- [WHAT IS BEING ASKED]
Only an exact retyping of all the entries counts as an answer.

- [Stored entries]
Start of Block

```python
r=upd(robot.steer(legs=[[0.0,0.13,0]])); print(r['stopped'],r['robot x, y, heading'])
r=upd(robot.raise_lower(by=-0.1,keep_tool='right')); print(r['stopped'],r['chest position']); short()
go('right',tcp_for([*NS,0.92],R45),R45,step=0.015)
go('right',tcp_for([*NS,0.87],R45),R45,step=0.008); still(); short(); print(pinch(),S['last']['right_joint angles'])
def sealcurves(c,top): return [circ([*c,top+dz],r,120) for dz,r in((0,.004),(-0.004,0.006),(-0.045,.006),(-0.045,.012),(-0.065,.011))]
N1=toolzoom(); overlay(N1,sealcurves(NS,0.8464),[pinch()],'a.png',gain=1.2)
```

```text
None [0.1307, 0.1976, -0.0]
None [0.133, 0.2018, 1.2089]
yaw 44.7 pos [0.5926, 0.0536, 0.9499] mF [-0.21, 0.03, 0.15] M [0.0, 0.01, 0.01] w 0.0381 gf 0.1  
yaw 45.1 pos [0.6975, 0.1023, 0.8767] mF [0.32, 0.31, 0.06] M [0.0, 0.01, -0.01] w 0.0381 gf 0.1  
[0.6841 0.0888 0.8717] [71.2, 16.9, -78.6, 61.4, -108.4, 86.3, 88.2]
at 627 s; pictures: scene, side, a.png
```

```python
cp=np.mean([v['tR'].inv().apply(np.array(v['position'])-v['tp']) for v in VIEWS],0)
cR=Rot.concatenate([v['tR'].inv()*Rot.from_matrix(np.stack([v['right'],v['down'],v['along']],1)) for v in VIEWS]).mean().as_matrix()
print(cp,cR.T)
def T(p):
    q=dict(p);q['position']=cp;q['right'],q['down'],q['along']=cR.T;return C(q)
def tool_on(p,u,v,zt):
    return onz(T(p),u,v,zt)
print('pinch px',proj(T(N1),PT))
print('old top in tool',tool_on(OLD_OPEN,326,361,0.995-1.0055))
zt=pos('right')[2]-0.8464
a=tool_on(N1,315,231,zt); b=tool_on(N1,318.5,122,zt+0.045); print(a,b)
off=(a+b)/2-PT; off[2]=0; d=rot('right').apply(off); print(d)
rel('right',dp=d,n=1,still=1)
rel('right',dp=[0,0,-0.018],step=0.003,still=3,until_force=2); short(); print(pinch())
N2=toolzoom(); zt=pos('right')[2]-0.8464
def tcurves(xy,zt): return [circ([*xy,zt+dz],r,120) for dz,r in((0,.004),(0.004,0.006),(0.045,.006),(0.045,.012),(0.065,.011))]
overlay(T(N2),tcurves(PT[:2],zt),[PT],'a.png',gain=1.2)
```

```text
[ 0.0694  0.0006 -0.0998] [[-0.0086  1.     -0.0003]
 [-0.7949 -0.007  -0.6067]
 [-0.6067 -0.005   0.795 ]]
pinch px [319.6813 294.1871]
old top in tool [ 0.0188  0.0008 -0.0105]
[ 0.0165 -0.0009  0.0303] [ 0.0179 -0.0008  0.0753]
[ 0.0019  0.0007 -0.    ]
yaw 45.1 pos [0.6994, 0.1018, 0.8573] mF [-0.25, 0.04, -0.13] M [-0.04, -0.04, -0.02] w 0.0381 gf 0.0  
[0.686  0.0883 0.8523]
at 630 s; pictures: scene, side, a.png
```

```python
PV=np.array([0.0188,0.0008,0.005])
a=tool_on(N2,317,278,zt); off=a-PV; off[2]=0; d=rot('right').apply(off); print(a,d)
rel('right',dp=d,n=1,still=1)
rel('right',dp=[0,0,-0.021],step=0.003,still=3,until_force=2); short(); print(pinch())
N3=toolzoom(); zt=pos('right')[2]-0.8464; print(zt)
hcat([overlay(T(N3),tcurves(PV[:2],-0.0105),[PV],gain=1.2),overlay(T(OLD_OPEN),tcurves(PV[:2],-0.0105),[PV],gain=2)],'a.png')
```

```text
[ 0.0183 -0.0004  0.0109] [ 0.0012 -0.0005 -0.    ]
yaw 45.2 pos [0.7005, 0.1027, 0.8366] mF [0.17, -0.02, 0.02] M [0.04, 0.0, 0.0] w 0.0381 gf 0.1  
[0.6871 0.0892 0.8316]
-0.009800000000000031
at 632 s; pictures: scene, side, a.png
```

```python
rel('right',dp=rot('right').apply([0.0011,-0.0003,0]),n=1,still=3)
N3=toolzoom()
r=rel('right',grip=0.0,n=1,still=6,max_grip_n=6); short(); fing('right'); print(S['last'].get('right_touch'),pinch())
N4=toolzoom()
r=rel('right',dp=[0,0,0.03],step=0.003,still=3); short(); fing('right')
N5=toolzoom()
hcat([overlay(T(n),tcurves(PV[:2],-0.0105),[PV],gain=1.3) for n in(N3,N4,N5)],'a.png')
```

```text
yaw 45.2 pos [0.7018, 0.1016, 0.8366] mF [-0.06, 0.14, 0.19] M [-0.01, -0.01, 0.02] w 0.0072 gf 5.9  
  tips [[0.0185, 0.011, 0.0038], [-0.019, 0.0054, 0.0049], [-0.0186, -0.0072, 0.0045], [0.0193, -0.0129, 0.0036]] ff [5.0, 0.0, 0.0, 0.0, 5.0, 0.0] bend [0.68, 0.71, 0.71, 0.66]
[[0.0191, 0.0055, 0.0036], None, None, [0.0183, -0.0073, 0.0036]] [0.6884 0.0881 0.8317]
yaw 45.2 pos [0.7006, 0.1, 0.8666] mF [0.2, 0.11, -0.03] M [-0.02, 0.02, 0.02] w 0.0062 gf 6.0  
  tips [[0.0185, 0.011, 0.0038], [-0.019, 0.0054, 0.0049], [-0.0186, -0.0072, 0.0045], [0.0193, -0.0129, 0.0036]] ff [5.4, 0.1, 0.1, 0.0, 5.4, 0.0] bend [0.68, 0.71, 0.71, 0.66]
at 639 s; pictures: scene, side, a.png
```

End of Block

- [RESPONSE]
```python
r=upd(robot.steer(legs=[[0.0,0.13,0]])); print(r['stopped'],r['robot x, y, heading'])
r=upd(robot.raise_lower(by=-0.1,keep_tool='right')); print(r['stopped'],r['chest position']); short()
go('right',tcp_for([*NS,0.92],R45),R45,step=0.015)
go('right',tcp_for([*NS,0.87],R45),R45,step=0.008); still(); short(); print(pinch(),S['last']['right_joint angles'])
def sealcurves(c,top): return [circ([*c,top+dz],r,120) for dz,r in((0,.004),(-0.004,0.006),(-0.045,.006),(-0.045,.012),(-0.065,.011))]
N1=toolzoom(); overlay(N1,sealcurves(NS,0.8464),[pinch()],'a.png',gain=1.2)
```

```text
None [0.1307, 0.1976, -0.0]
None [0.133, 0.2018, 1.2089]
yaw 44.7 pos [0.5926, 0.0536, 0.9499] mF [-0.21, 0.03, 0.15] M [0.0, 0.01, 0.01] w 0.0381 gf 0.1  
yaw 45.1 pos [0.6975, 0.1023, 0.8767] mF [0.32, 0.31, 0.06] M [0.0, 0.01, -0.01] w 0.0381 gf 0.1  
[0.6841 0.0888 0.8717] [71.2, 16.9, -78.6, 61.4, -108.4, 86.3, 88.2]
at 627 s; pictures: scene, side, a.png
```

```python
cp=np.mean([v['tR'].inv().apply(np.array(v['position'])-v['tp']) for v in VIEWS],0)
cR=Rot.concatenate([v['tR'].inv()*Rot.from_matrix(np.stack([v['right'],v['down'],v['along']],1)) for v in VIEWS]).mean().as_matrix()
print(cp,cR.T)
def T(p):
    q=dict(p);q['position']=cp;q['right'],q['down'],q['along']=cR.T;return C(q)
def tool_on(p,u,v,zt):
    return onz(T(p),u,v,zt)
print('pinch px',proj(T(N1),PT))
print('old top in tool',tool_on(OLD_OPEN,326,361,0.995-1.0055))
zt=pos('right')[2]-0.8464
a=tool_on(N1,315,231,zt); b=tool_on(N1,318.5,122,zt+0.045); print(a,b)
off=(a+b)/2-PT; off[2]=0; d=rot('right').apply(off); print(d)
rel('right',dp=d,n=1,still=1)
rel('right',dp=[0,0,-0.018],step=0.003,still=3,until_force=2); short(); print(pinch())
N2=toolzoom(); zt=pos('right')[2]-0.8464
def tcurves(xy,zt): return [circ([*xy,zt+dz],r,120) for dz,r in((0,.004),(0.004,0.006),(0.045,.006),(0.045,.012),(0.065,.011))]
overlay(T(N2),tcurves(PT[:2],zt),[PT],'a.png',gain=1.2)
```

```text
[ 0.0694  0.0006 -0.0998] [[-0.0086  1.     -0.0003]
 [-0.7949 -0.007  -0.6067]
 [-0.6067 -0.005   0.795 ]]
pinch px [319.6813 294.1871]
old top in tool [ 0.0188  0.0008 -0.0105]
[ 0.0165 -0.0009  0.0303] [ 0.0179 -0.0008  0.0753]
[ 0.0019  0.0007 -0.    ]
yaw 45.1 pos [0.6994, 0.1018, 0.8573] mF [-0.25, 0.04, -0.13] M [-0.04, -0.04, -0.02] w 0.0381 gf 0.0  
[0.686  0.0883 0.8523]
at 630 s; pictures: scene, side, a.png
```

```python
PV=np.array([0.0188,0.0008,0.005])
a=tool_on(N2,317,278,zt); off=a-PV; off[2]=0; d=rot('right').apply(off); print(a,d)
rel('right',dp=d,n=1,still=1)
rel('right',dp=[0,0,-0.021],step=0.003,still=3,until_force=2); short(); print(pinch())
N3=toolzoom(); zt=pos('right')[2]-0.8464; print(zt)
hcat([overlay(T(N3),tcurves(PV[:2],-0.0105),[PV],gain=1.2),overlay(T(OLD_OPEN),tcurves(PV[:2],-0.0105),[PV],gain=2)],'a.png')
```

```text
[ 0.0183 -0.0004  0.0109] [ 0.0012 -0.0005 -0.    ]
yaw 45.2 pos [0.7005, 0.1027, 0.8366] mF [0.17, -0.02, 0.02] M [0.04, 0.0, 0.0] w 0.0381 gf 0.1  
[0.6871 0.0892 0.8316]
-0.009800000000000031
at 632 s; pictures: scene, side, a.png
```

```python
rel('right',dp=rot('right').apply([0.0011,-0.0003,0]),n=1,still=3)
N3=toolzoom()
r=rel('right',grip=0.0,n=1,still=6,max_grip_n=6); short(); fing('right'); print(S['last'].get('right_touch'),pinch())
N4=toolzoom()
r=rel('right',dp=[0,0,0.03],step=0.003,still=3); short(); fing('right')
N5=toolzoom()
hcat([overlay(T(n),tcurves(PV[:2],-0.0105),[PV],gain=1.3) for n in(N3,N4,N5)],'a.png')
```

```text
yaw 45.2 pos [0.7018, 0.1016, 0.8366] mF [-0.06, 0.14, 0.19] M [-0.01, -0.01, 0.02] w 0.0072 gf 5.9  
  tips [[0.0185, 0.011, 0.0038], [-0.019, 0.0054, 0.0049], [-0.0186, -0.0072, 0.0045], [0.0193, -0.0129, 0.0036]] ff [5.0, 0.0, 0.0, 0.0, 5.0, 0.0] bend [0.68, 0.71, 0.71, 0.66]
[[0.0191, 0.0055, 0.0036], None, None, [0.0183, -0.0073, 0.0036]] [0.6884 0.0881 0.8317]
yaw 45.2 pos [0.7006, 0.1, 0.8666] mF [0.2, 0.11, -0.03] M [-0.02, 0.02, 0.02] w 0.0062 gf 6.0  
  tips [[0.0185, 0.011, 0.0038], [-0.019, 0.0054, 0.0049], [-0.0186, -0.0072, 0.0045], [0.0193, -0.0129, 0.0036]] ff [5.4, 0.1, 0.1, 0.0, 5.4, 0.0] bend [0.68, 0.71, 0.71, 0.66]
at 639 s; pictures: scene, side, a.png
```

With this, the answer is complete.